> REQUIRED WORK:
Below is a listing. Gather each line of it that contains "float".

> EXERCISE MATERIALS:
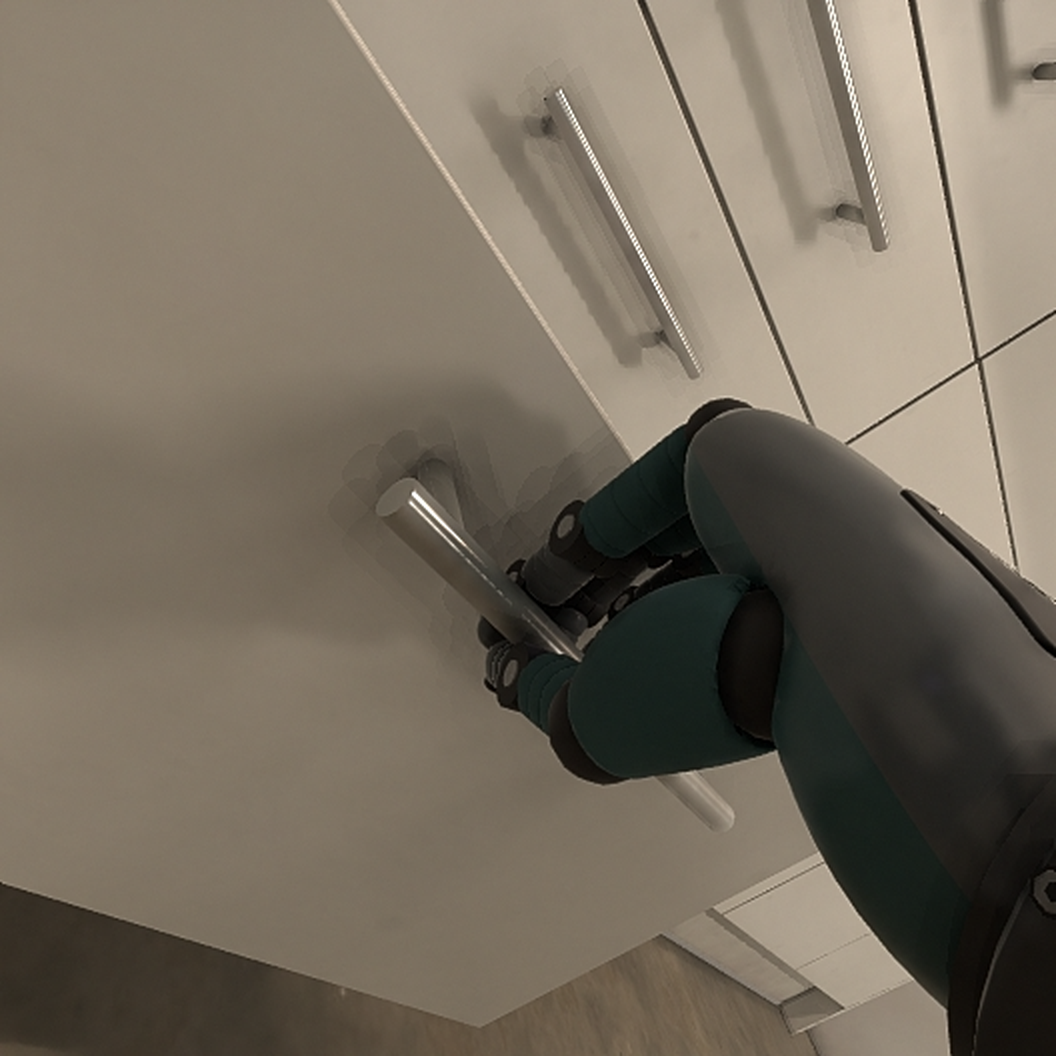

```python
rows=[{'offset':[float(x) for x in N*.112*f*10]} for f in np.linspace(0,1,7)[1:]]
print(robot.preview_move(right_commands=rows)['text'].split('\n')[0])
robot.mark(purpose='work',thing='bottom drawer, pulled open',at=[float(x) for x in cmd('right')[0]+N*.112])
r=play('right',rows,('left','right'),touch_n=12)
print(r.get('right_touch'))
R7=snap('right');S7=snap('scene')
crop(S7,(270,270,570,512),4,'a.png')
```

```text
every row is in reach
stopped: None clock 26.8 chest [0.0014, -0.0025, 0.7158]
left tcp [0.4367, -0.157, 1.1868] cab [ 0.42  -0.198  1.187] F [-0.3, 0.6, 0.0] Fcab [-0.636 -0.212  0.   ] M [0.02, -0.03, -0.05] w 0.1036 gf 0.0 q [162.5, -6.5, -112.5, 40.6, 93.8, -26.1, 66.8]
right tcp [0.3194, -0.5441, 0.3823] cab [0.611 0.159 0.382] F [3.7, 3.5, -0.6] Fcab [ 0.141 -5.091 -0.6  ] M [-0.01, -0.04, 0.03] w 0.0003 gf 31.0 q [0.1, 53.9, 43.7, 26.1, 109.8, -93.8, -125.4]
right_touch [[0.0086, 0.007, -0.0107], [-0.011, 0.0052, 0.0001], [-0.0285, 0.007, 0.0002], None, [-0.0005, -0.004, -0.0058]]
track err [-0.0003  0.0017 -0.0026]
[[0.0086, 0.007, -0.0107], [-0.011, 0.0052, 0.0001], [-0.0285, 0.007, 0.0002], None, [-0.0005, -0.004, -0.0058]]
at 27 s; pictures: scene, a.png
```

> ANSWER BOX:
rows=[{'offset':[float(x) for x in N*.112*f*10]} for f in np.linspace(0,1,7)[1:]]
robot.mark(purpose='work',thing='bottom drawer, pulled open',at=[float(x) for x in cmd('right')[0]+N*.112])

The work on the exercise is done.